Among other things, the proposed change allows donors 20 years to complete the donation of the gift and lets them take a tax deduction on some of the appreciation. Here is how it would work: In the first year, if a donor who owns a $10 million painting contributes 10% to a museum, he would receive a $1 million deduction. If the donor gives another 10% the next year and the fair-market value of the artwork has increased to $12 million, the donor receives a deduction on the appreciated value, although it is limited to his 90% stake in the artwork, and thus would amount to $1.08 million.

However, if the art declines in value the same rules apply and the donor's tax break could shrink.
Critics point out that the proposed bill comes at a time when, overall, artwork is declining in value. The art market has dropped 30% so far this year and is on track to return to 2004 values, according to Mei Moses Art Indexes, which tracks 14,000 repeat-auction sales of the same works.

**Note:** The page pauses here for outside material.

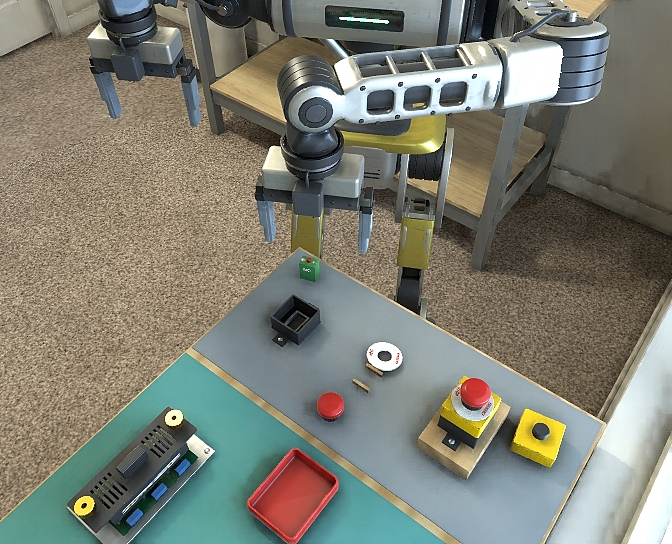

Other new rules require museums to report contributions on yearly tax forms and exhibit the artwork in proportion to its ownership interest over every five-year period, keeping the art from remaining in the donor's private home during the gifting period. The gift also is subject to a binding written contract, to protect against challenges by heirs after the donor's death. Donations valued at more than $1 million would require a review by the Internal Revenue Service's art advisory panel.
"This bill remedies some of the problems with respect to the current law, but it doesn't go far enough," said Neil Kawashima, a partner with McDermott Will & Emery LLP in Chicago who represents wealthy families with respect to estate and gift planning. Sen. Charles Grassley, an Iowa Republican who spearheaded the initial changes, said the proposed bill is already a compromise.
"Some museum officials thought Congress went too far to shut down abuse. I agreed to look at a compromise that would preserve accountability from donors and museums to taxpayers," Sen. Grassley said. "I still think partial donations of art are of questionable value to taxpayers, but museum officials and their champions feel strongly otherwise, so I'm willing to continue to listen."